IN public, Gordon put on a brave face. But privately he had faced an immense and agonising personal struggle in the weeks and months following the explosion. Only his family and close friends were aware of the depth of the darkness which he had to come through. He was in constant demand for media interviews, and while these gave him a purpose and a sense of achievement, they also drained him.
Joan [his Widow] says: "The media kept coming, from France, America, Switzerland, from all over the world, and Gordon just couldn't refuse them. I hated all of that, but it was therapy to him. If it had been me I would have turned them away, but I felt sorry for them as people. They had a job to do, and - when Gordon invited them in, the least I could do was give them a cup of tea and something to eat. Anyway, there was no need for me to appear in the media, because Gordon did it so well."
The media also absorbed Gordon in a personal way. Julie Anne [his other daughter] recalls: "In the weeks after the funeral, he used to play and replay the video tapes of the Enniskillen bomb and its aftermath.
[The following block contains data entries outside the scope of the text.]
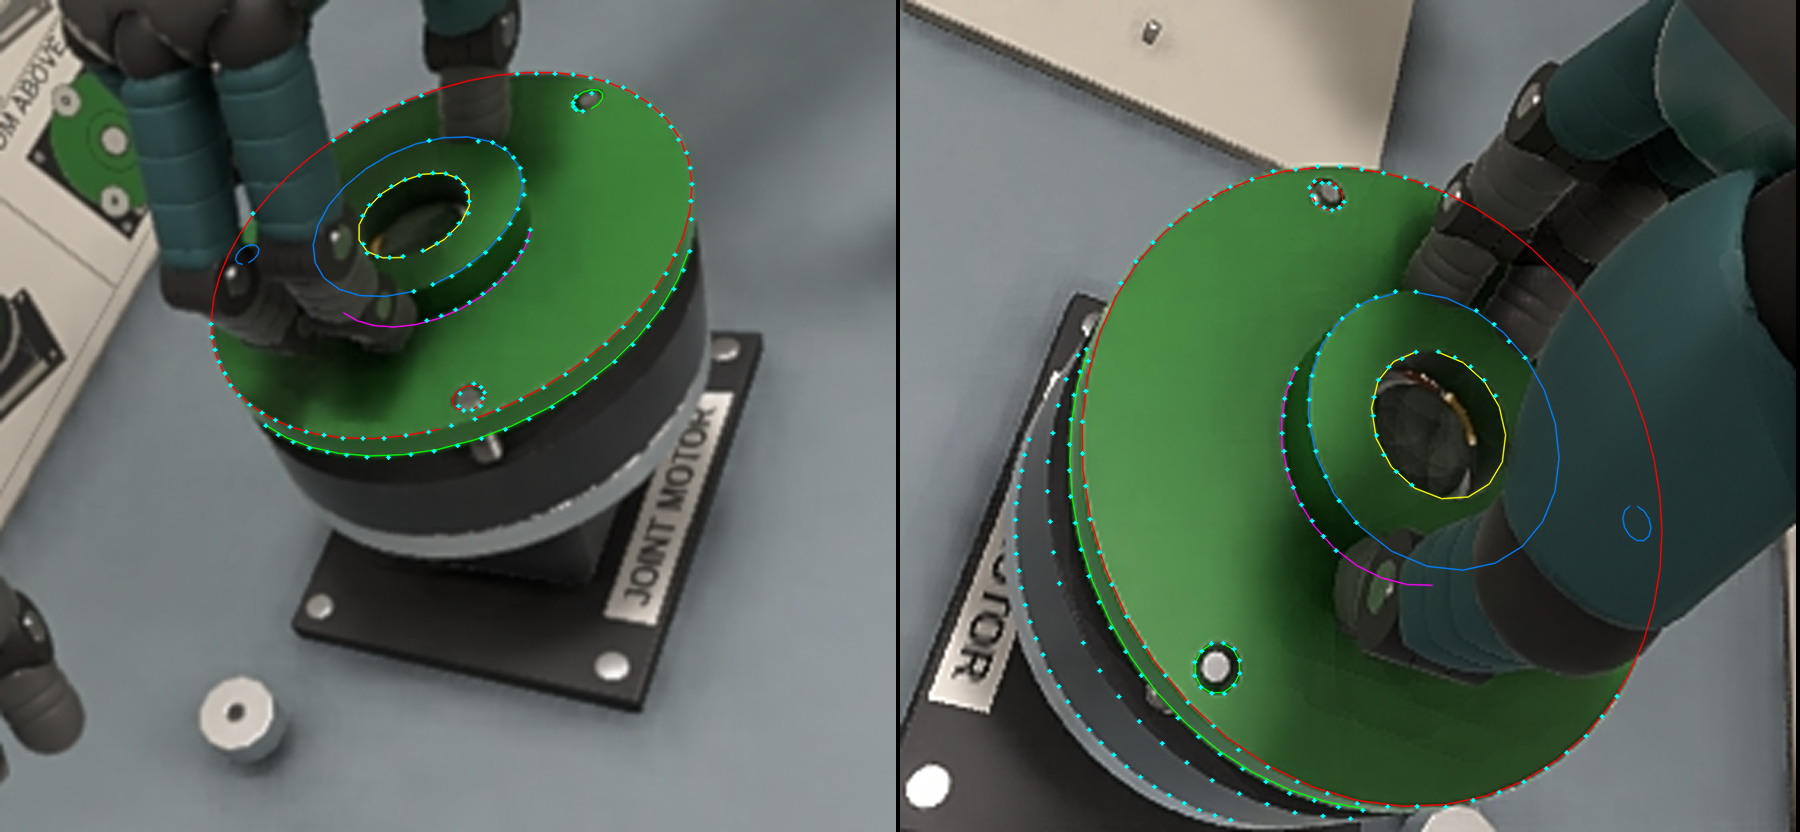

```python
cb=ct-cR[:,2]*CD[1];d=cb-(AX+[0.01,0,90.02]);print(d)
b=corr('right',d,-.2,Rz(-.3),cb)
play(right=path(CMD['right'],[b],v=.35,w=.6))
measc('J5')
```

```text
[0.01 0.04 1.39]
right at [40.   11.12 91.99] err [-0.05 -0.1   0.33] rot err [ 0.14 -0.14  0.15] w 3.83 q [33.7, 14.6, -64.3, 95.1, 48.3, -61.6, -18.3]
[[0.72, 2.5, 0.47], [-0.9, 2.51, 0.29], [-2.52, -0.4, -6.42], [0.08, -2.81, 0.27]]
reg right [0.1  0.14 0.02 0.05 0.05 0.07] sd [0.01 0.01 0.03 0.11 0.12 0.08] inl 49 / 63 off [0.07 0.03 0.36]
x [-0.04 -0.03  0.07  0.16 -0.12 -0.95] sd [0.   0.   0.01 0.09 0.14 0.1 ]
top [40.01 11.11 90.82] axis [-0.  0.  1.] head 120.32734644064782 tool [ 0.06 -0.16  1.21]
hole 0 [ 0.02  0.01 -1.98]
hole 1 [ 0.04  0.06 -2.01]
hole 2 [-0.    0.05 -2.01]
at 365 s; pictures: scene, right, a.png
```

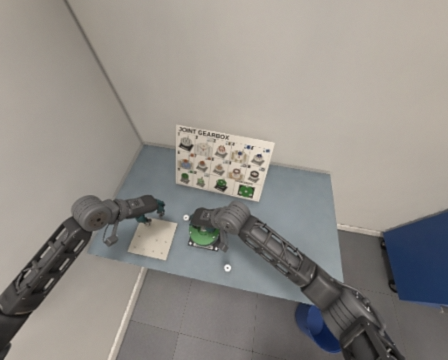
Maybe it was a kind of therapy in its own way, but it also seemed like a kind of depression. It was almost a morbid interest in what had taken place. He was oblivious to this, and it got so bad that we put our foot down and took the tapes away."
The pressure of the interviews, the tapes, the thousands of letters waiting for a reply and his own frail physical and emotional condition took a cumulative toll. Seven weeks after the bomb, he completely lost his memory and was admitted to hospital.
Joan recalls the moment she knew something was terribly wrong. "He began to talk complete nonsense. He said to me, `When is Marie coming home?' Then he asked: `Why do I have this awful pain in my shoulder?' I was on the phone to our family doctor immediately, because I thought it might be the reoccurrence of a mild stroke he had several years previously. When the doctor arrived, Gordon turned to me and asked: `Who is this stranger in our house?' He had flipped completely. Without delay, we took him to the Erne Hospital for observation. It was really worrying."
Julie Anne takes up the story: "I feared that Dad was losing his marbles, that he was really starting to crumble. It was frightening. Everything was so bleak for us. I remember him vividly in hospital. He could not recall anything about the bomb, or about Marie, or why he was in pain. It was hard for us to deal with this. He was like that for maybe 16 to 24 hours, and the next morning he had recovered. I went into the ward, and he was sitting up and behaving just like normal. I threw my arms around him and said: `Dad, you're back with us again! Thank God!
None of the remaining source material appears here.